Some participants at the discussion session indicated that they study geometry for its own sake, without regard for its applications. And yet geometry does indeed have many practical applications. Participants noted that applications of geometric theory may occur many years after the research that originally produced it. To find examples of such geometric theory, one need only consider the field of Riemannian geometry. Riemannian geometry served as a tool in the development of Einstein's general theory of relativity, over fifty years after the discovery of Riemannian geometry itself. It is also worth noting that certain applications of Albert Einstein's work occurred many years after the work itself. For example, the construction of nuclear power plants and atomic bombs depended in part on Einstein's idea of mass-energy equivalence, an idea that Einstein formulated over thirty years prior to the applications themselves.

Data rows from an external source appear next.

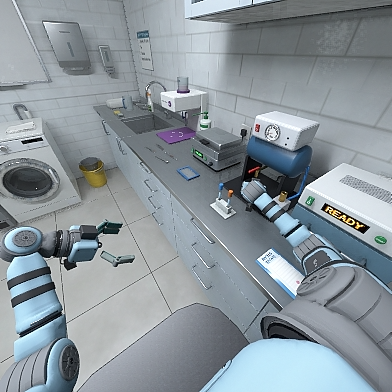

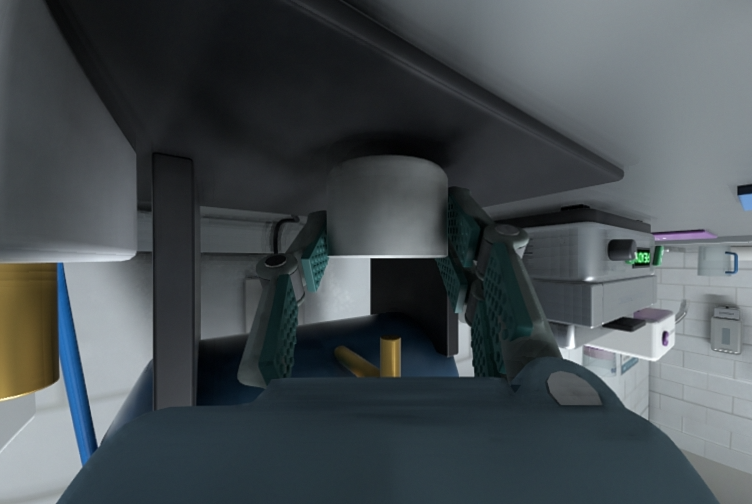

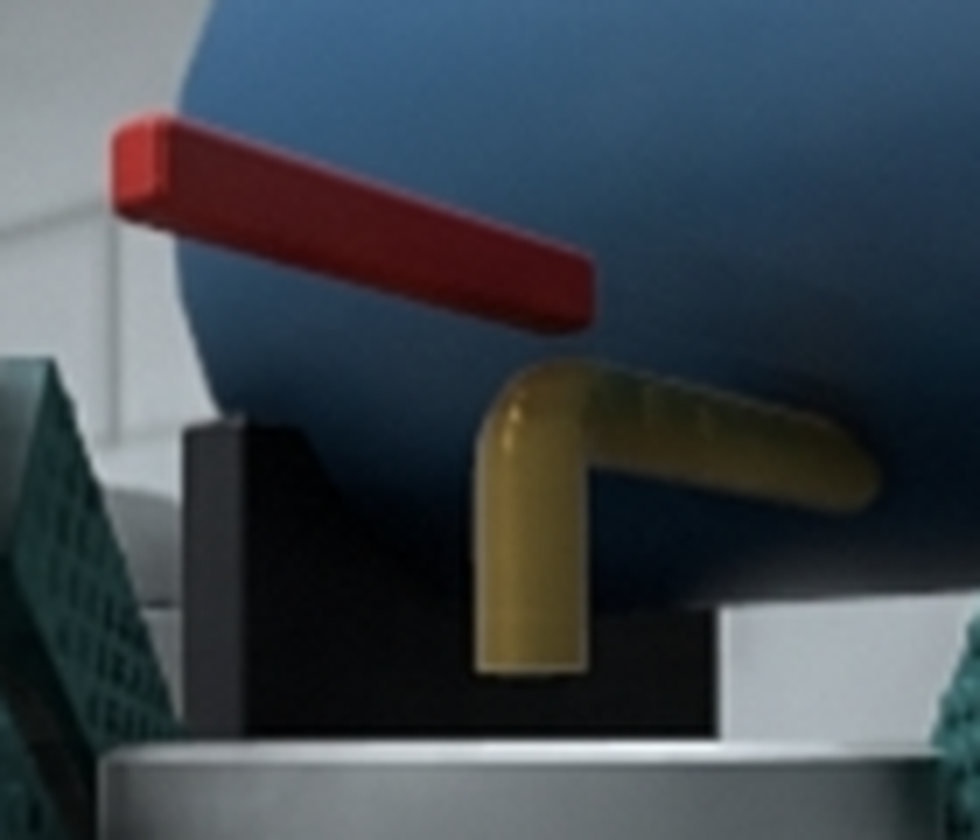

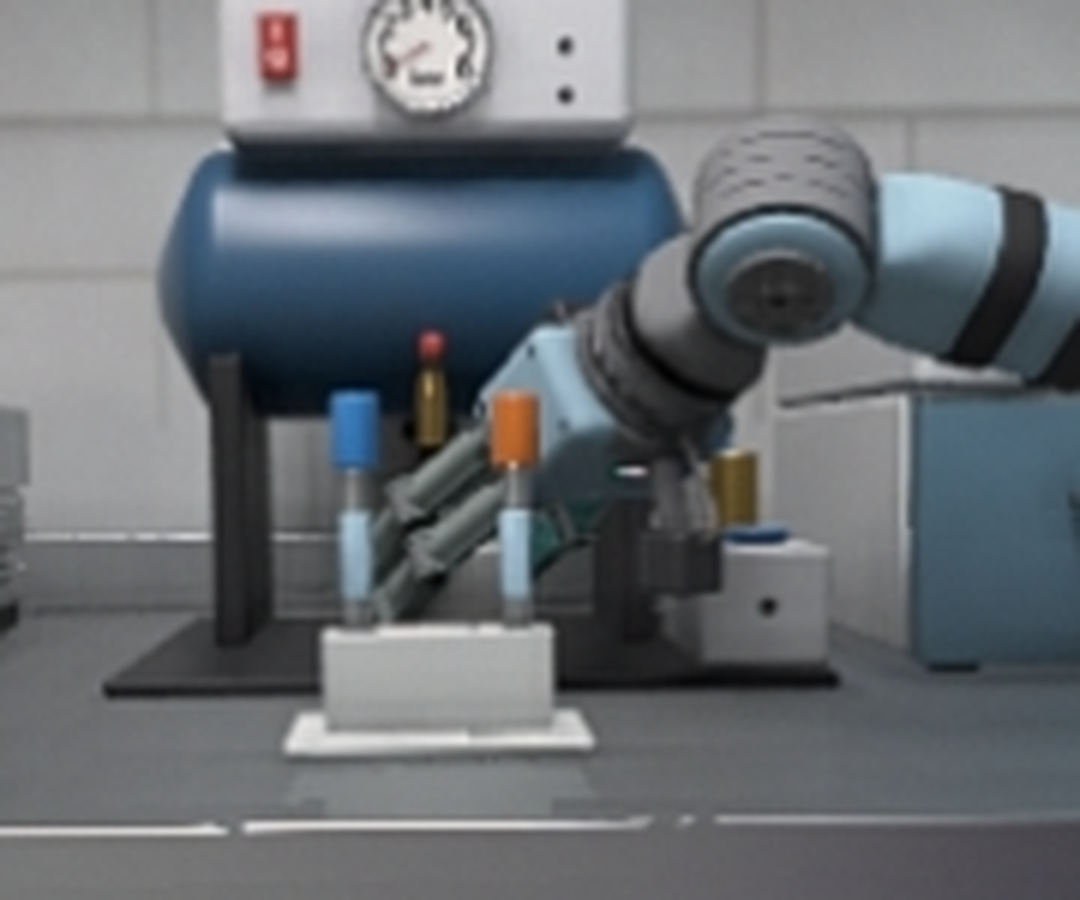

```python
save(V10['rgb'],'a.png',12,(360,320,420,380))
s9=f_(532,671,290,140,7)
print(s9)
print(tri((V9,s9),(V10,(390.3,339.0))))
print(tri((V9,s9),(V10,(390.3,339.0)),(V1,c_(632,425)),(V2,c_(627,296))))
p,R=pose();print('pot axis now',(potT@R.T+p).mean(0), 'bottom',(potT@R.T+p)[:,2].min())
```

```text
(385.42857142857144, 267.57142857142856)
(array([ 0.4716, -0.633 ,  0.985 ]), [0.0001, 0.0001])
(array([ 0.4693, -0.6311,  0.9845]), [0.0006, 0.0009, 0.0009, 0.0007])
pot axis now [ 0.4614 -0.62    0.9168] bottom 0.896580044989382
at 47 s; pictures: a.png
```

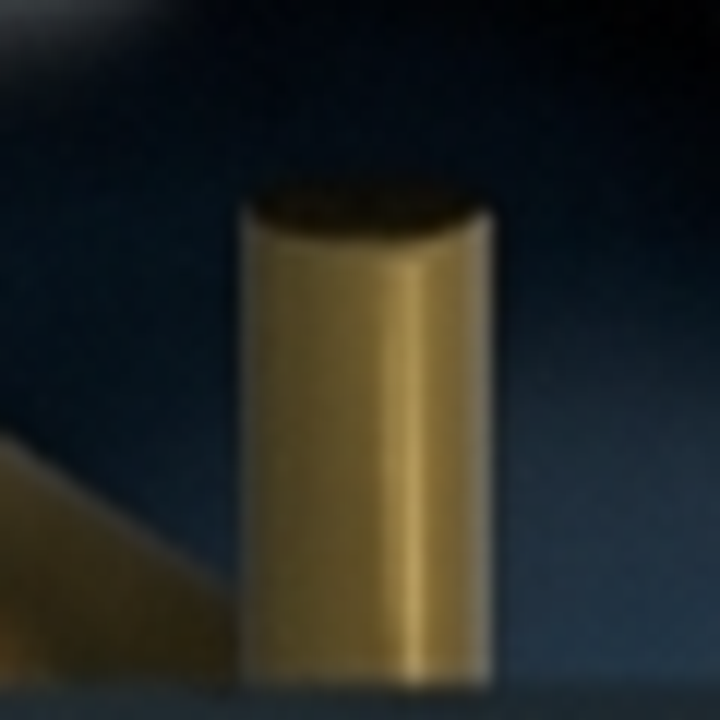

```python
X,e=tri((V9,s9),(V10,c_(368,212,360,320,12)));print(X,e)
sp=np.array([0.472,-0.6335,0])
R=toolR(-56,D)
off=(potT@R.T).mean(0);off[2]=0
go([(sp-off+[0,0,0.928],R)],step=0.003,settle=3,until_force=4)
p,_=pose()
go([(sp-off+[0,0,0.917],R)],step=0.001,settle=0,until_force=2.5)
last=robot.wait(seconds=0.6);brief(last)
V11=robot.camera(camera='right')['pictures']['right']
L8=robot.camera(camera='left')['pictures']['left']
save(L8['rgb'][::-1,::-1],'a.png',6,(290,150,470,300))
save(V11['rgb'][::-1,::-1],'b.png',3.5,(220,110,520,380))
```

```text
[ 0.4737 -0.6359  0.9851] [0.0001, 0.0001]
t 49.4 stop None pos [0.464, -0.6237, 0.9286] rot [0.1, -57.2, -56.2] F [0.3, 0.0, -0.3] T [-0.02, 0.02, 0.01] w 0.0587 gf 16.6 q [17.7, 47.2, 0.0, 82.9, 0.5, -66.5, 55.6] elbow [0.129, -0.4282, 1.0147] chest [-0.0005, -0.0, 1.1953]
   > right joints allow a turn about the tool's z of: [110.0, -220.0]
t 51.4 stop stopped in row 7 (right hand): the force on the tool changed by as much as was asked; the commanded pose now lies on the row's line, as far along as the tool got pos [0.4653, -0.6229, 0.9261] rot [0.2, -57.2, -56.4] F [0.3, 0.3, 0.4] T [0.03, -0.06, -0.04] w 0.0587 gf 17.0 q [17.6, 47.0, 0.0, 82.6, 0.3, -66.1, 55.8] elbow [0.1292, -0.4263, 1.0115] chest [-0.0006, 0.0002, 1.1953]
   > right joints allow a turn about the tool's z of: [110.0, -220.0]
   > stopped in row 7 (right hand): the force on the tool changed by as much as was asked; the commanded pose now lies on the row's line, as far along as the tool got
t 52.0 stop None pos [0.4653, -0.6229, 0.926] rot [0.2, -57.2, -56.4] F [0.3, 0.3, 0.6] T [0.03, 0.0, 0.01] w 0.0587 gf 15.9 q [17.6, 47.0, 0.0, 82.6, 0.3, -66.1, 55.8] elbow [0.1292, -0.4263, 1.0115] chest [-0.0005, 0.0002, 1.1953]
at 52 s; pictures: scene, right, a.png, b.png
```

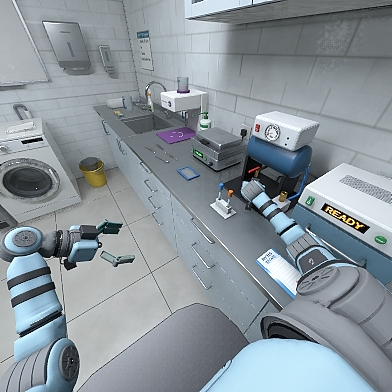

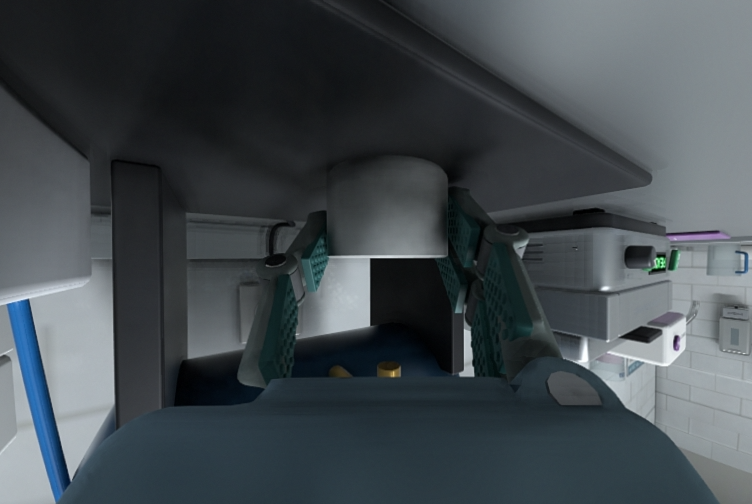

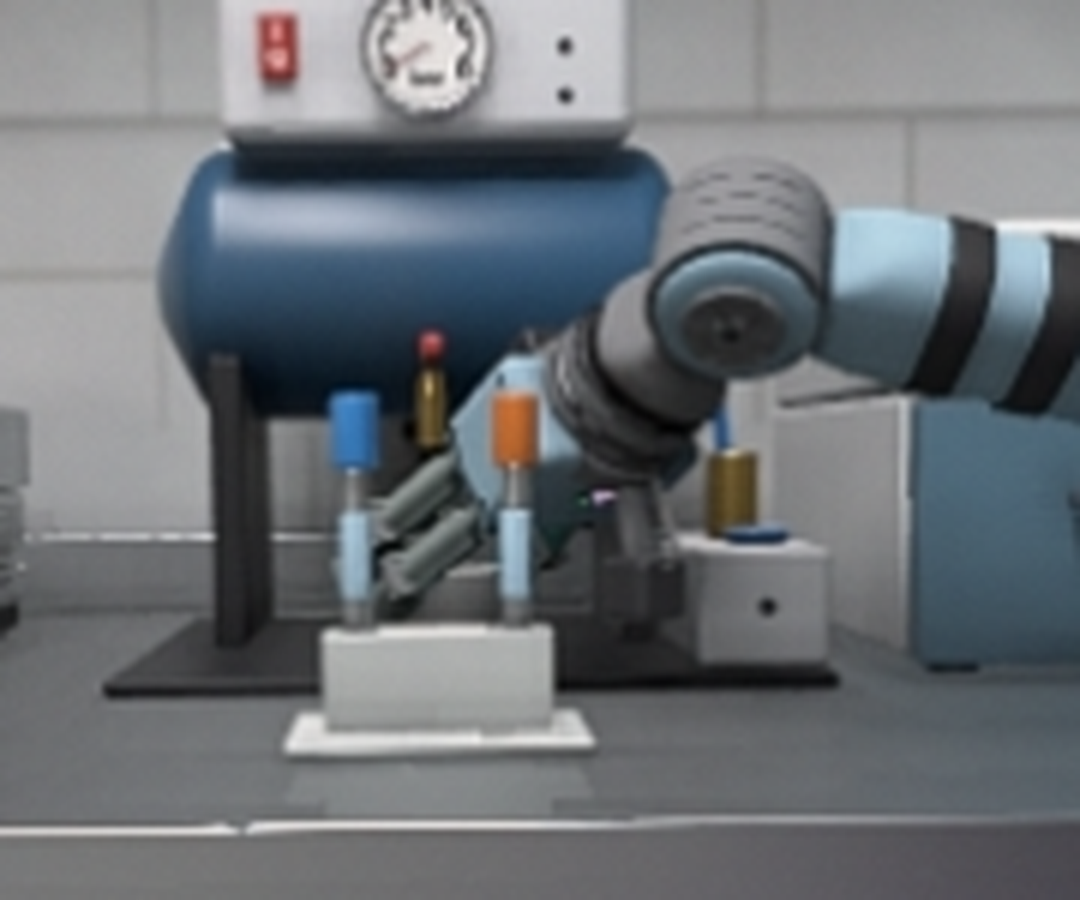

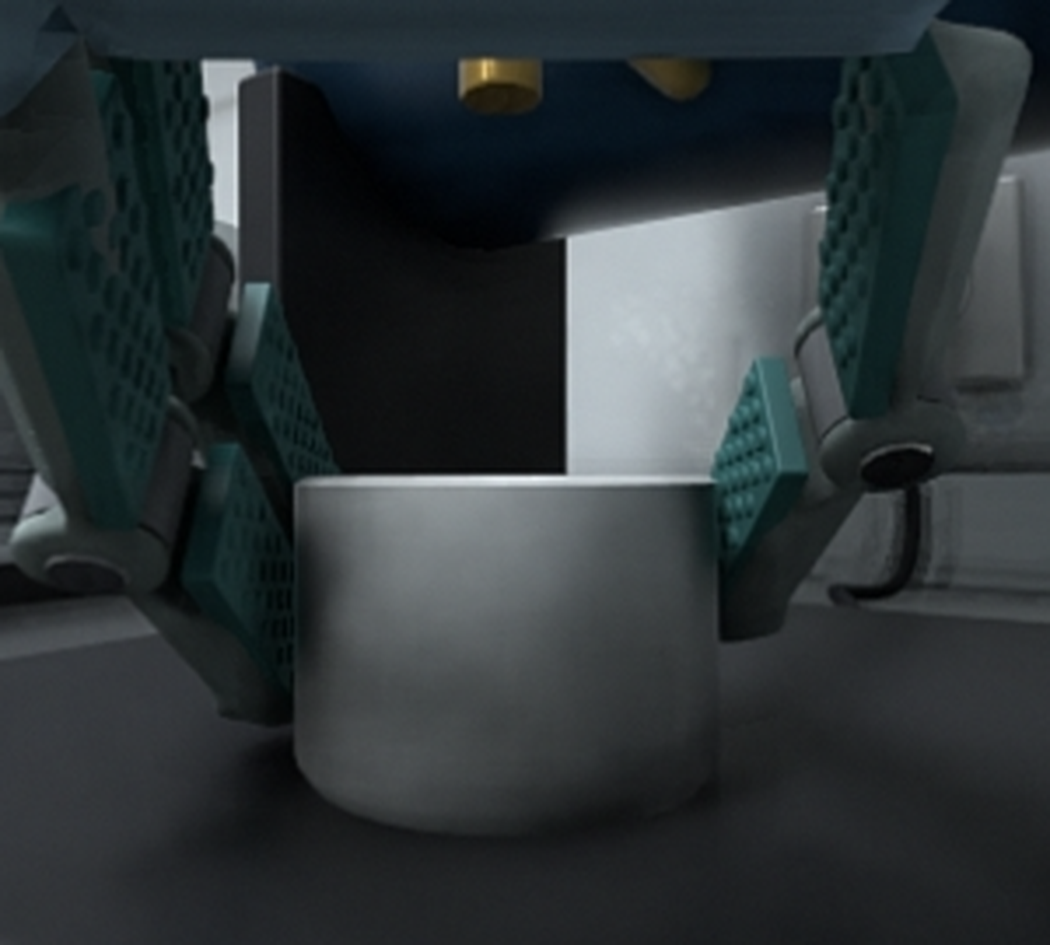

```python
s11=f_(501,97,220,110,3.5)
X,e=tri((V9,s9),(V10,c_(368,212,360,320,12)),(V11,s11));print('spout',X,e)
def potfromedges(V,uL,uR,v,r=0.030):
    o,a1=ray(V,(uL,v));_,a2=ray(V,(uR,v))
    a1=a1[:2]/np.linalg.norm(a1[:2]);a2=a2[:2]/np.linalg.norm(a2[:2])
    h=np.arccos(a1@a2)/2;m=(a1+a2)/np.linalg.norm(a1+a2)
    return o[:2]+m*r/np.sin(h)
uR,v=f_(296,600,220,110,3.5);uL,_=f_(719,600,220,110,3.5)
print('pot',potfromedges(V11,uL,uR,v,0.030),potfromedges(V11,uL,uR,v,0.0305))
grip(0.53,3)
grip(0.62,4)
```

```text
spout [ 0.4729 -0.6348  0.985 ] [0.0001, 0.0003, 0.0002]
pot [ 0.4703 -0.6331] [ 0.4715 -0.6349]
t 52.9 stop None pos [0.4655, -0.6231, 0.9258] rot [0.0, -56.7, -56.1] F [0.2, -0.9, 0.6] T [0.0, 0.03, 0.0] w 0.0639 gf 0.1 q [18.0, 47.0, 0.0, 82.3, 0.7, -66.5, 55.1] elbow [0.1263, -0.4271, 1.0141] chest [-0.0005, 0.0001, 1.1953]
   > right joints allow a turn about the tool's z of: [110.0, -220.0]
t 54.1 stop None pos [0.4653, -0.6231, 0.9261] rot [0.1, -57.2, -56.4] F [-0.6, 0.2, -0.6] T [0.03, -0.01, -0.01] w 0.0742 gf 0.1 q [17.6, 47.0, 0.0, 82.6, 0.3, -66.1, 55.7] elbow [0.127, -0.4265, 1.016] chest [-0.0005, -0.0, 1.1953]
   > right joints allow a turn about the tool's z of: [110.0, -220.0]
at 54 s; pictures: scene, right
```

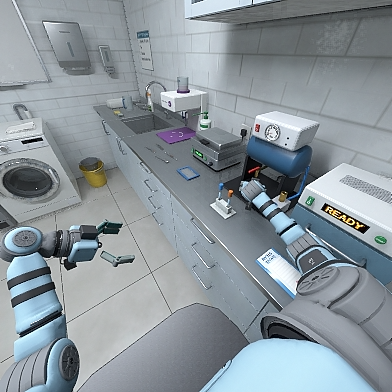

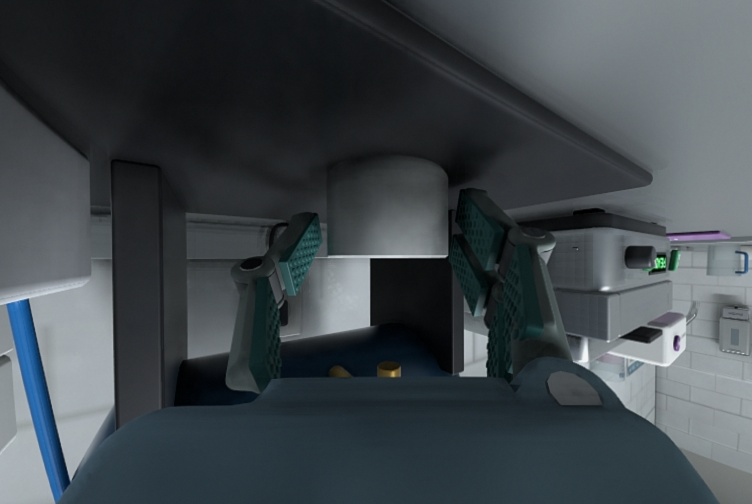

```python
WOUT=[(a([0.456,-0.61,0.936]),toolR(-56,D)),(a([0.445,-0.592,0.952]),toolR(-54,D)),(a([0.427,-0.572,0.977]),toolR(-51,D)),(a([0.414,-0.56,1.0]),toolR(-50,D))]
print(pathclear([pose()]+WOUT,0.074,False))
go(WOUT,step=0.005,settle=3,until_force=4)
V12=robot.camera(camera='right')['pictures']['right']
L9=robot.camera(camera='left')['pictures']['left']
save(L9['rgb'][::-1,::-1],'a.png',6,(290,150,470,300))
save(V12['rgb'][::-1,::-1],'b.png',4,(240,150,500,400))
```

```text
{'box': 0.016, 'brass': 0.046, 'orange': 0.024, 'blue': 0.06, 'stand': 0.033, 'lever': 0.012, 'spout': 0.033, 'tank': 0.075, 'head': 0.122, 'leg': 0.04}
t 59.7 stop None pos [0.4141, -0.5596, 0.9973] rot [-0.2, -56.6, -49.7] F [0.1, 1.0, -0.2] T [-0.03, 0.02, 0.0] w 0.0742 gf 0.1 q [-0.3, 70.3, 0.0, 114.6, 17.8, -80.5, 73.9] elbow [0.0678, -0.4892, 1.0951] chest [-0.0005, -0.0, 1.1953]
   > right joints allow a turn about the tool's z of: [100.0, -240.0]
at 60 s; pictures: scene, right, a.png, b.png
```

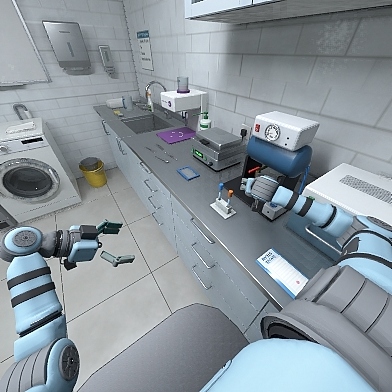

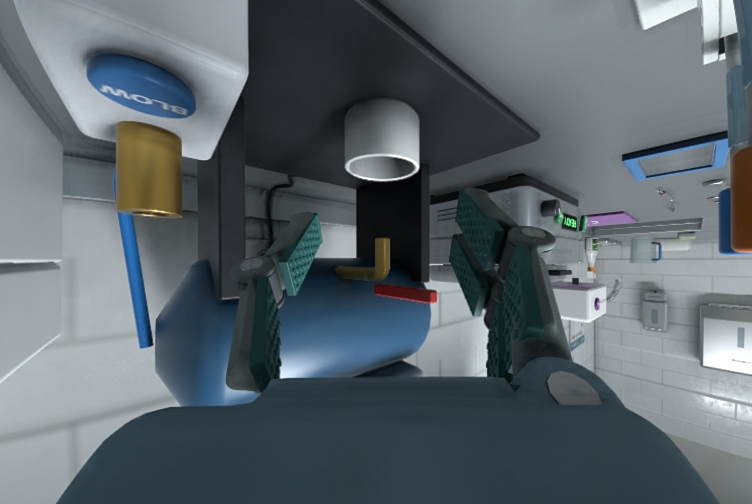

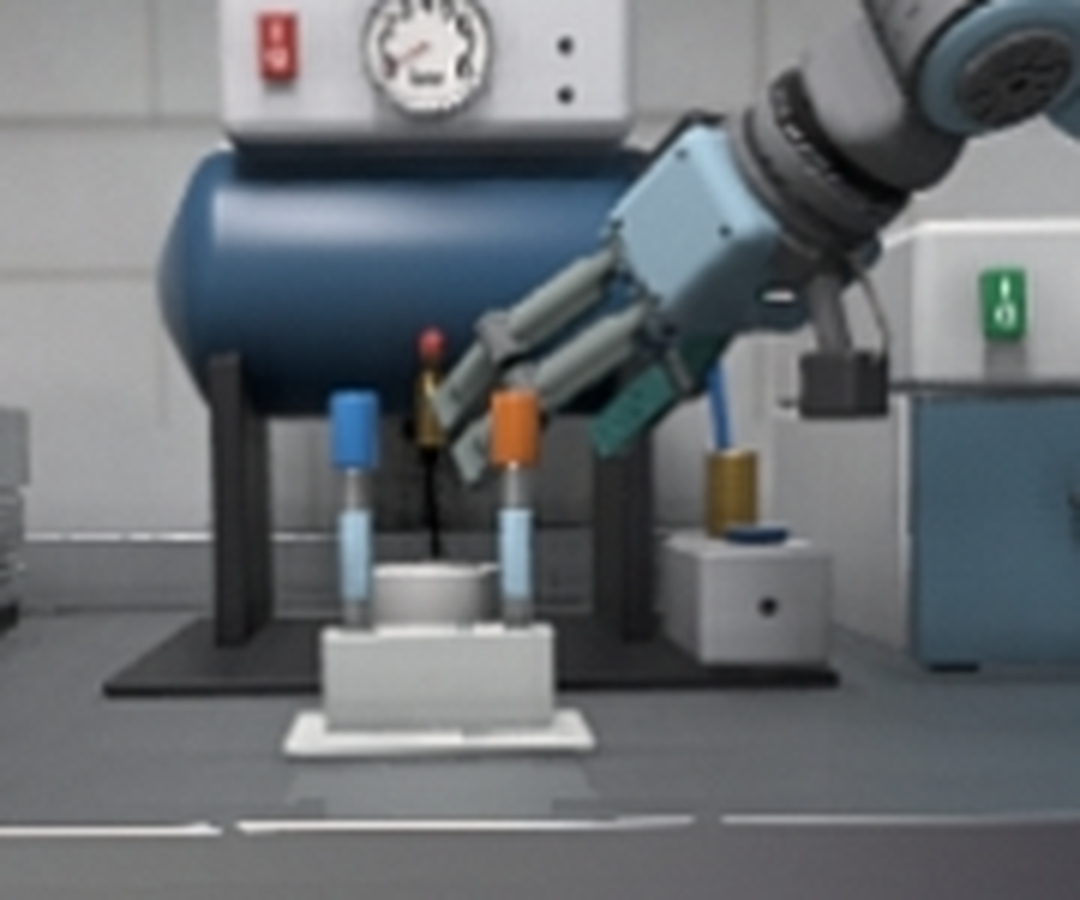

These examples illustrate the long-term value of continued basic research in geometry and related fields.

Participants at the special session on future directions of geometry also discussed graduate students and the question of suitable problems for them to work on. The following geometry-related areas contain many problems suitable for graduate students: symplectic geometry, Poisson geometry, analysis on manifolds, heat asymptotics, quantum gravity, conformal geometry, noncommutative geometry, and knot theory. Success in working on many of the open problems in these fields will require the student to have an extensive amount of background knowledge in a wide variety of mathematical areas. For this reason, geometry will continue to attract talented people who seek challenging opportunities. On the other hand, participants also pointed out that there are also open problems in geometry which are suitable for graduate students with a more moderate level of experience and background knowledge; one participant noted that certain problems in noncommutative geometry are of this nature.

To summarize the discussion at the special session on future directions, it suffices to say that geometry is a broad field with many opportunities for research and many connections with other disciplines. Geometry will likely continue to attract many graduate students and to provide a wide range of benefits to society over the long term.